The meristem-organ boundary resides between the shoot apical meristem (SAM) and lateral organ primordia, not only providing a physical barrier in the shoot apex, but also actively communicating between the shoot apical meristem and emerging lateral organ primordia. LATERAL ORGAN BOUNDARIES (LOB) is specifically expressed at the boundary region and functions to suppress growth to ensure boundary integrity. This dissertation focuses on the study of the LOB genetic pathway in boundary maintenance of Arabidopsis.
In Chapter 1 (together with other previous work - Bell et al., in press), I revealed that LOB suppresses brassinosteroid (BR) signaling in the boundary region via directly activating PHYB ACTIVATION TAGGED SUPPRESSOR1 (BAS1) transcription to maintain boundary integrity. LOB directly binds the BAS1 promoter and activates BAS1 transcription in the boundary, thus suppressing BR signaling. Boundary-specific overexpression of positive regulators of BR signaling, such as DWARF4 (DWF4) and BRASSINOSTEROID-INSENSITIVE 1 (BRI1), leads to organ fusion, suggesting that BR suppression is required for boundary maintenance.
In Chapter 2, I identified a negative feedback pathway downstream of LOB that involves the BR receptor, BRI1-LIKE 3 (BRL3). LOB directly binds the BRL3 promoter and activates BRL3 transcription in the boundary region. Similar to BRI1, mis-expression of BRL3 in the boundary region led to a boundary fusion phenotype and locally suppressed LOB expression. Taken together, I proposed that a negative feedback loop regulates LOB expression and boundary maintenance through the LOB-BRL3 genetic pathway.

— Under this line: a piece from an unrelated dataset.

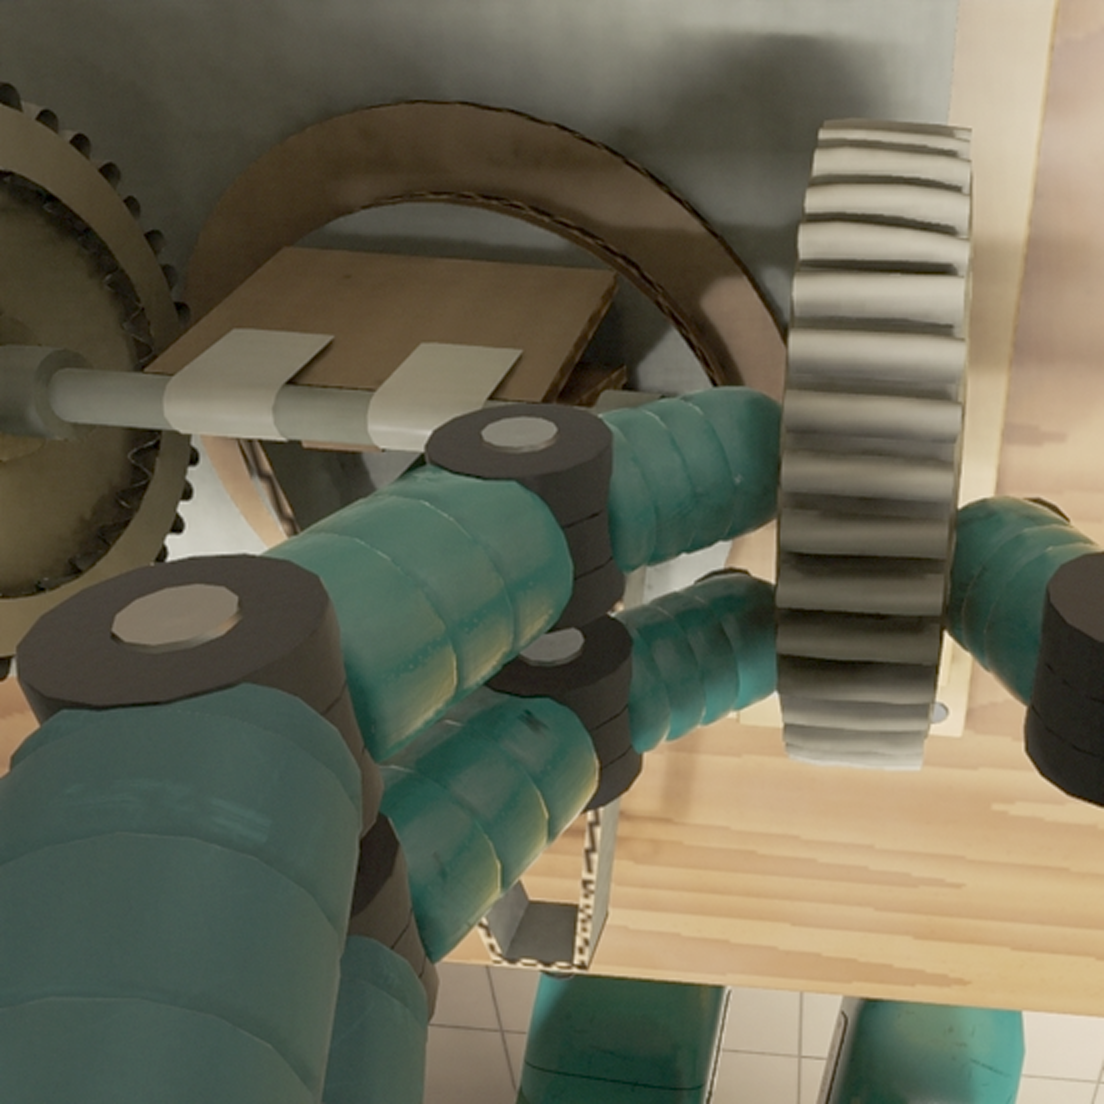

Work in Chapter 3 revealed that LOB and LATERAL SUPPRESSOR (LAS) have a novel synergistic interaction. On one hand, the lob las double mutant has dramatic boundary fusion between stem and lateral cauline leaves, demonstrating the synergistic genetic interaction between LOB and LAS for boundary maintenance. Consistently, overexpressing LAS inhibits plant cell growth and reduces plant size. On the other hand, lob las double mutants also have a stronger reduction in axillary meristem formation than the las single mutant, revealing a novel role for LOB in axillary meristem formation. Moreover, LAS is required for the normal boundary expression pattern of LOB and several other boundary genes such as LATERAL ORGAN FUSION1 (LOF1), CUP-SHAPED COTYLEDON1 (CUC1), suggesting hierarchical interactions between different boundary genes.